I mean something must go off the rails very very badly for the Starship NOT to enter the service.
"Starting with the reusable rockets, MS expects SpaceX to eat itself. Launch costs will collapse by more than 99 per cent versus their historical average within 10 years, it says. Operating margin on launches will have jumped to about 40 per cent, from around negative 50 per cent currently, but 40 per cent of less than 1 per cent still isn’t very much."
Though as someone (probably JumpCrisscross, can't remember) pointed out a previous time this came up, as SpaceX is selling launch to Starlink, and also own Starlink, which one of the two gets to count as making a profit or a loss is just a matter of preference.There is literally no competition worth speaking of, and nobody to provide downward price pressure. SpaceX started moving into their own constellations because lower prices open up new markets, and this lets them access those markets without having to lower launch prices.
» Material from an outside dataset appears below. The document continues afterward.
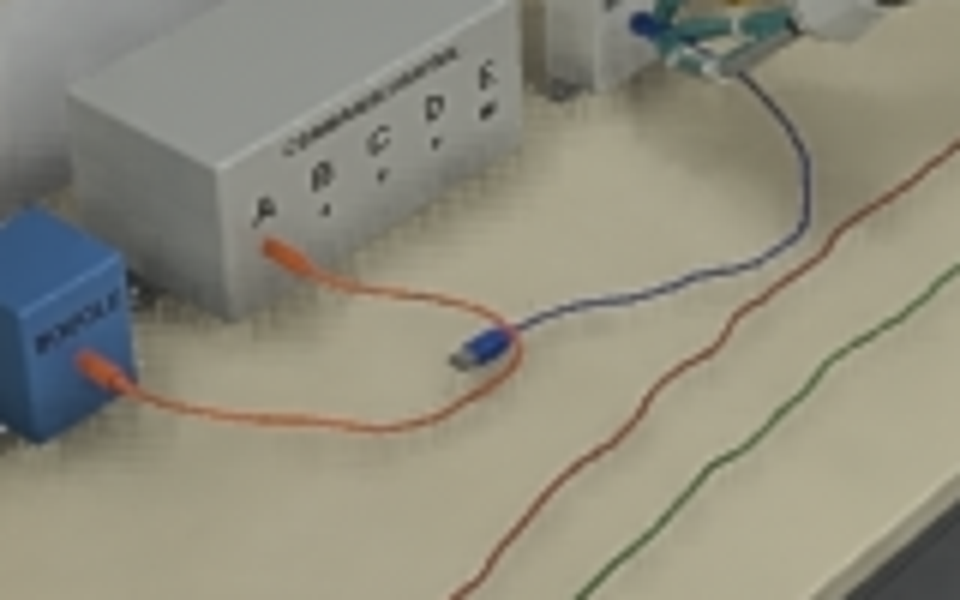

And if you think, as Morgan Stanley seems to, that the only money to be made in space is selling launch of earth orbiting satellites, you’re going to miss out on the boom that is going to make the first quadrillionaire.
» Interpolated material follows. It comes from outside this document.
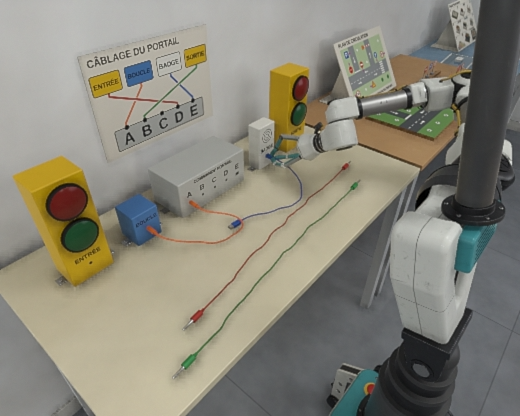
When your whole pitch is that you're commoditising a technology, don't be surprised when you get a commoditised market.
I was with you up to this point.
Quadrillionaire? Seriously? On species-wide economy of 0.1Q/year? On a timescale short enough that SpaceX remains a coherent entity and you don't have to account for things like the sum-total risk of nuclear war? Or even just of Musk dying of old age given he's 55?
the alternate take here is that even at current prices, falcon 9 is more than capable of completely filling space demand which makes building a >10x bigger vehicle seem kind of dumb
How far ahead is SpaceX compared to the competition, a decade? More? Less? Is the gap closing or growing?
> Their actual profit margin for launch of F9 is 62% - 80% depending on configuration. That is a margin unheard of in aerospace.
Do you expect they maintain these margins on launch and whatever services they deliver from space as that gap is closing? Is their first mover advantage practically unassailable because it's in space? Tesla built the EV market and are having their lunch eaten by the competition.
I googled and got the following costs per kg to orbit Falcon approx $3000 / kg Starship (early) $600 / kg Starship (target) $ 100 / kg
If they can achieve the target, it’s transformative. The Chinese will follow the lead and be available for some commercial customers but the majority of the market will be SpaceX.